The United States and Saudi Arabia, which sponsored the peace negotiations in Jeddah, said the truce would take effect on Monday evening.

In a statement, the US State Department acknowledged prior failed attempts to broker peace in Sudan but said this time was different.

“Unlike previous ceasefires, the agreement reached in Jeddah was signed by the parties and will be supported by a US-Saudi and international-supported ceasefire monitoring mechanism,” it said, without giving more detail.

Taking to Twitter, US Secretary of State Antony Blinken added, “It is past time to silence the guns and allow unhindered humanitarian access.

“I implore both sides to uphold this agreement – the eyes of the world are watching.”

The war broke out in Khartoum on 15 April following days of tension as members of the RSF were redeployed around the country in a move that the army saw as a threat.

There was also a power struggle between Sudan’s regular army chief Abdel Fattah al-Burhan and his former deputy Mohamed Hamdan Daglo, who leads the RSF.

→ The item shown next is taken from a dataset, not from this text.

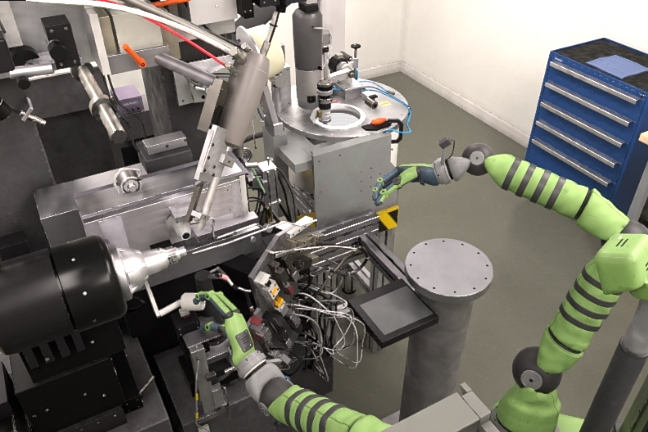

Hundreds of people have been killed in the fighting and the UN has warned of a worsening situation in Africa’s third-largest country, where a huge number of people already relied on aid before the conflict.

It has been two weeks since representatives of the warring factions first gathered in the Saudi capital for peace talks.

On 11 May, both sides signed a commitment intended to lay the groundwork for humanitarian assistance in Sudan.

But earlier this week, UN aid chief Martin Griffiths told the AFP news agency there had been “important and egregious” violations of that agreement, which he added fell short of a ceasefire.

Reports of violence across the country remain rife, with strikes reported on Saturday by eyewitnesses in southern Omdurman and northern Bahri, the two cities that lie across the Nile from Khartoum.

An Omdurman resident recalled her house “shaking” early on Saturday as a result of “heavy artillery fire”.

“It was terrifying, everyone was lying under their beds,” Sanaa Hassan, a 33-year-old living in the al-Salha neighbourhood, told Reuters by phone. “What’s happening is a nightmare.”